In mineral exploration, on-site analytical techniques provide tools for real-time data acquisition, supporting informed decision-making. Portable instruments such as handheld X-ray fluorescence (pXRF) and short-wave infrared (SWIR) hyperspectral spectrometers enable rapid, non-destructive collection of geochemical and mineralogical information directly from drill cores. When effectively integrated and interpreted, these datasets offer powerful tools for advancing geological understanding and refining 3D models, ultimately improving vectoring toward mineralization and supporting more efficient, sustainable exploration

Where traditional interpretation methods are often subjective and time-consuming, data-driven approaches, particularly machine learning, can identify patterns and correlations within large datasets, accelerating analysis. In this study, we propose a machine learning framework for fusing drill-core hyperspectral and geochemical point data to enhance geological modeling.

Methodologies were applied and tested in two gold target sites hosted by an Archean Ilomantsi Greenstone Belt in eastern Finland. The geology at the selected sites is dominated by visually homogeneous schistose metasediments exhibiting intense sericite–chlorite alteration. Hence, these target areas provide an ideal natural environment for evaluating machine-learning approaches aimed at refining lithological and lithogeochemical discrimination and alteration mineralogy interpretations. The data-fusion and predictive modeling approach has the potential to significantly extend the data-driven geological models in 3D to enhance geological understanding and controls of the Au mineralization.

Lithogeochemical data were first partitioned into distinct compositional groups using the K-means clustering algorithm. The resulting cluster assignments served as training labels for a supervised learning framework aimed at linking geochemical classes to hyperspectral signatures. Selected SWIR spectral parameters corresponding to geochemical sampling points, together with their assigned labels, were used to train a Random Forest (RT) classifier. The trained model was applied to unclassified spectral data to infer lithogeochemical classes to produce a predictive model.

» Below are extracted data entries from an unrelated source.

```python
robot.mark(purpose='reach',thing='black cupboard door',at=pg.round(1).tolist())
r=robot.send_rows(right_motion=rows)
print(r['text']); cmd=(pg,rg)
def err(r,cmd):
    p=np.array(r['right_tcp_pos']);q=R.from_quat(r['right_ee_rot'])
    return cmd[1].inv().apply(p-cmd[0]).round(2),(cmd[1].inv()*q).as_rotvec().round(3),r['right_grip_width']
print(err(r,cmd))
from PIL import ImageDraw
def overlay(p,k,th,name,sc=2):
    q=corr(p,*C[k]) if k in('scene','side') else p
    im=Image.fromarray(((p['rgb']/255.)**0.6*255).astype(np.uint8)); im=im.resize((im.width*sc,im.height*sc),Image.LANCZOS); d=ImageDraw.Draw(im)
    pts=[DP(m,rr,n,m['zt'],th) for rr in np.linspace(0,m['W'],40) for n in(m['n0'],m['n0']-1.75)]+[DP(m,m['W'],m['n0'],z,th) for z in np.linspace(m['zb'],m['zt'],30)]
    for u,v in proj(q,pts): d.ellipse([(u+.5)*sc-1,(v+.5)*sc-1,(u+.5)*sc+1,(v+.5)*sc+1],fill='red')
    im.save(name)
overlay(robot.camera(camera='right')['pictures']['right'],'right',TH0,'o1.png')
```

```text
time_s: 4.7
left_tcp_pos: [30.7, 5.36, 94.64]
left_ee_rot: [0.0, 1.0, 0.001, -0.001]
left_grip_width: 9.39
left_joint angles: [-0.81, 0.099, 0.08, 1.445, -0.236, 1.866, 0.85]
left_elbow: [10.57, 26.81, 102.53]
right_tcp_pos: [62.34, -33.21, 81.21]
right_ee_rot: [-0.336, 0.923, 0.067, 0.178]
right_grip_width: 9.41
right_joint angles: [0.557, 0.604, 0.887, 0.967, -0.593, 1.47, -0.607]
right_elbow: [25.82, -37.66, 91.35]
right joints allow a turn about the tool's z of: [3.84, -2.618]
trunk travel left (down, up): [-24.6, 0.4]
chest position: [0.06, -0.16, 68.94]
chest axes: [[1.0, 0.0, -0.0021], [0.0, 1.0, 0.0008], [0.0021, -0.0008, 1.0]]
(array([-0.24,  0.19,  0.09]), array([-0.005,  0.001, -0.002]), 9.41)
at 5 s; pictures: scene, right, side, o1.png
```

Despite the generally noisy nature of both pXRF and spectral point data and overall, rather poor probability measures of the RT model (< 50% for most classes), in 3D, a clear and spatially reasonable model is produced. Along-strike continuation of lithogeochemical stratigraphy provides a validation argument supporting the success of the predictive model beyond areas with both lithogeochemical and hyperspectral data.

This approach leverages existing drill holes in a fast and cost-efficient manner by utilizing portable data-acquisition technologies. Machine-learning-based integration of multi-sourced datasets is demonstrated to improve lithological/lithogeochemical discrimination and predict subsurface geological features. This aids in the delineation of drilling targets more accurately, supporting dynamic, data-driven decision-making in mineral exploration.